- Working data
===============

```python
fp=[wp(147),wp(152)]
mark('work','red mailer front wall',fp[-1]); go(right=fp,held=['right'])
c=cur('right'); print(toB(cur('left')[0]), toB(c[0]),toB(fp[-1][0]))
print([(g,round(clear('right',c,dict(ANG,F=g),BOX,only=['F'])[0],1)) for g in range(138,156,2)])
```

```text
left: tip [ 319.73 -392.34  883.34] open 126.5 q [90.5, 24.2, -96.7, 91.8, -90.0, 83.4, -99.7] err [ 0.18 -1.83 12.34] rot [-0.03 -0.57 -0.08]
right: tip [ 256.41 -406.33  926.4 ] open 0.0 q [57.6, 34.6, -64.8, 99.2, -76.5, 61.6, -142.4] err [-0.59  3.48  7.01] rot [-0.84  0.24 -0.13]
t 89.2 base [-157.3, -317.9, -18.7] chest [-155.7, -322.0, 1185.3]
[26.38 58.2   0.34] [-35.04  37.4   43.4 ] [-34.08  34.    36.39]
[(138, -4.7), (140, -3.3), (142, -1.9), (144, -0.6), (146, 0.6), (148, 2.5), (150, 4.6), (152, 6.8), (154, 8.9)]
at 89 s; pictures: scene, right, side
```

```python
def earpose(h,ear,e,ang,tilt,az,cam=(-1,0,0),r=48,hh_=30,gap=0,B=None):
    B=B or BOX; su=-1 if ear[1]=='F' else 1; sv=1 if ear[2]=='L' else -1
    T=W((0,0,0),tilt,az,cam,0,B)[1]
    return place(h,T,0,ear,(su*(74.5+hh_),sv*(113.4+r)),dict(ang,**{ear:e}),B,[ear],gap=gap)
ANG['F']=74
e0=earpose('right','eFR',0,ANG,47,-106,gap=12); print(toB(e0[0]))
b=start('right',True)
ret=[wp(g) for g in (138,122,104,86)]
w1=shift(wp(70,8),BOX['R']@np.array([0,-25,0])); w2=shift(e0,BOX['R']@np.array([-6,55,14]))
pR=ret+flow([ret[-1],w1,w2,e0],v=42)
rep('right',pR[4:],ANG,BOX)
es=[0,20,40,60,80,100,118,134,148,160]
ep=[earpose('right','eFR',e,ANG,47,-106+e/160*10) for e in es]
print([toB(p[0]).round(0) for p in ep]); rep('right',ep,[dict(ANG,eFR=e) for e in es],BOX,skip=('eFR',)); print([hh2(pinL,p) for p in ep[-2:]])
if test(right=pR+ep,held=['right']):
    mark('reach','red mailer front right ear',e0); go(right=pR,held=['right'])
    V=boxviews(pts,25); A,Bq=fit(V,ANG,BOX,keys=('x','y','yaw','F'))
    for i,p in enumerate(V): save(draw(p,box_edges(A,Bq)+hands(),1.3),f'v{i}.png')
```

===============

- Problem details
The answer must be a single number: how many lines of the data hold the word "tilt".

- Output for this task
2